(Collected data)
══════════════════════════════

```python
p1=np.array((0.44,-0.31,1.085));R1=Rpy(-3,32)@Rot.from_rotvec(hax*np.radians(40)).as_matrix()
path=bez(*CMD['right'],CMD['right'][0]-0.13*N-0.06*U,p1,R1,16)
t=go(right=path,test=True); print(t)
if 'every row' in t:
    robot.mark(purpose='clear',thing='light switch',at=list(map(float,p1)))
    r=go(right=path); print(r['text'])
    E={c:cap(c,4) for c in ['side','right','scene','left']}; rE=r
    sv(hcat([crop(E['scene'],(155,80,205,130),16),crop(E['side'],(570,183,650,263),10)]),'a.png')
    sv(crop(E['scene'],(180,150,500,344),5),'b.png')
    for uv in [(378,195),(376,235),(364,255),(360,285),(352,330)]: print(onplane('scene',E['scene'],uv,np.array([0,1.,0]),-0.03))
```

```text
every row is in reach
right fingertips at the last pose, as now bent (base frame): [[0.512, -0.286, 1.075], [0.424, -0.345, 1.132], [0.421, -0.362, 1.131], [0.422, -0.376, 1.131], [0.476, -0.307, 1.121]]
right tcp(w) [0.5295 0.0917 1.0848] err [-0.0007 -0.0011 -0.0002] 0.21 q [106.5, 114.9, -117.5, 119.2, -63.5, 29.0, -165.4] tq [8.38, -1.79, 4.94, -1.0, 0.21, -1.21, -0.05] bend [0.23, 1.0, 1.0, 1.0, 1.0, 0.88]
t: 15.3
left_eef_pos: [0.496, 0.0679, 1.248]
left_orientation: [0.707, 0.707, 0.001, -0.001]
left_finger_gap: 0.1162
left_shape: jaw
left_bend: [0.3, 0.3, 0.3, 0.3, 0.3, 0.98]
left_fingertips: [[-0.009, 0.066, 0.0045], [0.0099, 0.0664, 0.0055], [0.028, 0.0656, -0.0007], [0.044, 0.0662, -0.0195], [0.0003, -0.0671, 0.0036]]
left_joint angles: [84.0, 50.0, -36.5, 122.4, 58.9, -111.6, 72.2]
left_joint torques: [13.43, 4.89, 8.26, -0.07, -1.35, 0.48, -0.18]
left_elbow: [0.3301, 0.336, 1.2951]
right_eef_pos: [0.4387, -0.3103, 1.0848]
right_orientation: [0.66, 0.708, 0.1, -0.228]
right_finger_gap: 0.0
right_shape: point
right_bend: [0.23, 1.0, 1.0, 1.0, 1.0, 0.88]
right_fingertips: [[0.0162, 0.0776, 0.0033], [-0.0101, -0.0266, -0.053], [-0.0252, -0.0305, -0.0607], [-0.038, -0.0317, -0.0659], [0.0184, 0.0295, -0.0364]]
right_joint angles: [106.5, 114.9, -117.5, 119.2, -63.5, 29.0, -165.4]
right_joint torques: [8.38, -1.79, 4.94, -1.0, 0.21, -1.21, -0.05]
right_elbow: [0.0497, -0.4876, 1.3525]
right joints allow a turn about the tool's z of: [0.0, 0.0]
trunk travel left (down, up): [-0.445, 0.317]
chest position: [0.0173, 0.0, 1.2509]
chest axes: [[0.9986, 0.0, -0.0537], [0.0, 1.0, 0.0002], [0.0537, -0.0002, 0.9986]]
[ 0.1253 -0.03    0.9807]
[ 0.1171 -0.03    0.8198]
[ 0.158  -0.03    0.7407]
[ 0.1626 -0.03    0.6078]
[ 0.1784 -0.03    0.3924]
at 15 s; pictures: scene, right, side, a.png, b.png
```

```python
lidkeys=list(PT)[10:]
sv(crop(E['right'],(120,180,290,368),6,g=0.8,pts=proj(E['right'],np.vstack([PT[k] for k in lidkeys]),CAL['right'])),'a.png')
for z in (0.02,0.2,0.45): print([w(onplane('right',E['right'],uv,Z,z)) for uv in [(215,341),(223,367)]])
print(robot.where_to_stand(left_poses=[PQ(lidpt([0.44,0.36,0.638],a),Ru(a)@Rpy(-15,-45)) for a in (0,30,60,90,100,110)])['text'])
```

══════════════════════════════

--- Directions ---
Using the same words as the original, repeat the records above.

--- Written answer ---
```python
p1=np.array((0.44,-0.31,1.085));R1=Rpy(-3,32)@Rot.from_rotvec(hax*np.radians(40)).as_matrix()
path=bez(*CMD['right'],CMD['right'][0]-0.13*N-0.06*U,p1,R1,16)
t=go(right=path,test=True); print(t)
if 'every row' in t:
    robot.mark(purpose='clear',thing='light switch',at=list(map(float,p1)))
    r=go(right=path); print(r['text'])
    E={c:cap(c,4) for c in ['side','right','scene','left']}; rE=r
    sv(hcat([crop(E['scene'],(155,80,205,130),16),crop(E['side'],(570,183,650,263),10)]),'a.png')
    sv(crop(E['scene'],(180,150,500,344),5),'b.png')
    for uv in [(378,195),(376,235),(364,255),(360,285),(352,330)]: print(onplane('scene',E['scene'],uv,np.array([0,1.,0]),-0.03))
```

```text
every row is in reach
right fingertips at the last pose, as now bent (base frame): [[0.512, -0.286, 1.075], [0.424, -0.345, 1.132], [0.421, -0.362, 1.131], [0.422, -0.376, 1.131], [0.476, -0.307, 1.121]]
right tcp(w) [0.5295 0.0917 1.0848] err [-0.0007 -0.0011 -0.0002] 0.21 q [106.5, 114.9, -117.5, 119.2, -63.5, 29.0, -165.4] tq [8.38, -1.79, 4.94, -1.0, 0.21, -1.21, -0.05] bend [0.23, 1.0, 1.0, 1.0, 1.0, 0.88]
t: 15.3
left_eef_pos: [0.496, 0.0679, 1.248]
left_orientation: [0.707, 0.707, 0.001, -0.001]
left_finger_gap: 0.1162
left_shape: jaw
left_bend: [0.3, 0.3, 0.3, 0.3, 0.3, 0.98]
left_fingertips: [[-0.009, 0.066, 0.0045], [0.0099, 0.0664, 0.0055], [0.028, 0.0656, -0.0007], [0.044, 0.0662, -0.0195], [0.0003, -0.0671, 0.0036]]
left_joint angles: [84.0, 50.0, -36.5, 122.4, 58.9, -111.6, 72.2]
left_joint torques: [13.43, 4.89, 8.26, -0.07, -1.35, 0.48, -0.18]
left_elbow: [0.3301, 0.336, 1.2951]
right_eef_pos: [0.4387, -0.3103, 1.0848]
right_orientation: [0.66, 0.708, 0.1, -0.228]
right_finger_gap: 0.0
right_shape: point
right_bend: [0.23, 1.0, 1.0, 1.0, 1.0, 0.88]
right_fingertips: [[0.0162, 0.0776, 0.0033], [-0.0101, -0.0266, -0.053], [-0.0252, -0.0305, -0.0607], [-0.038, -0.0317, -0.0659], [0.0184, 0.0295, -0.0364]]
right_joint angles: [106.5, 114.9, -117.5, 119.2, -63.5, 29.0, -165.4]
right_joint torques: [8.38, -1.79, 4.94, -1.0, 0.21, -1.21, -0.05]
right_elbow: [0.0497, -0.4876, 1.3525]
right joints allow a turn about the tool's z of: [0.0, 0.0]
trunk travel left (down, up): [-0.445, 0.317]
chest position: [0.0173, 0.0, 1.2509]
chest axes: [[0.9986, 0.0, -0.0537], [0.0, 1.0, 0.0002], [0.0537, -0.0002, 0.9986]]
[ 0.1253 -0.03    0.9807]
[ 0.1171 -0.03    0.8198]
[ 0.158  -0.03    0.7407]
[ 0.1626 -0.03    0.6078]
[ 0.1784 -0.03    0.3924]
at 15 s; pictures: scene, right, side, a.png, b.png
```

```python
lidkeys=list(PT)[10:]
sv(crop(E['right'],(120,180,290,368),6,g=0.8,pts=proj(E['right'],np.vstack([PT[k] for k in lidkeys]),CAL['right'])),'a.png')
for z in (0.02,0.2,0.45): print([w(onplane('right',E['right'],uv,Z,z)) for uv in [(215,341),(223,367)]])
print(robot.where_to_stand(left_poses=[PQ(lidpt([0.44,0.36,0.638],a),Ru(a)@Rpy(-15,-45)) for a in (0,30,60,90,100,110)])['text'])
```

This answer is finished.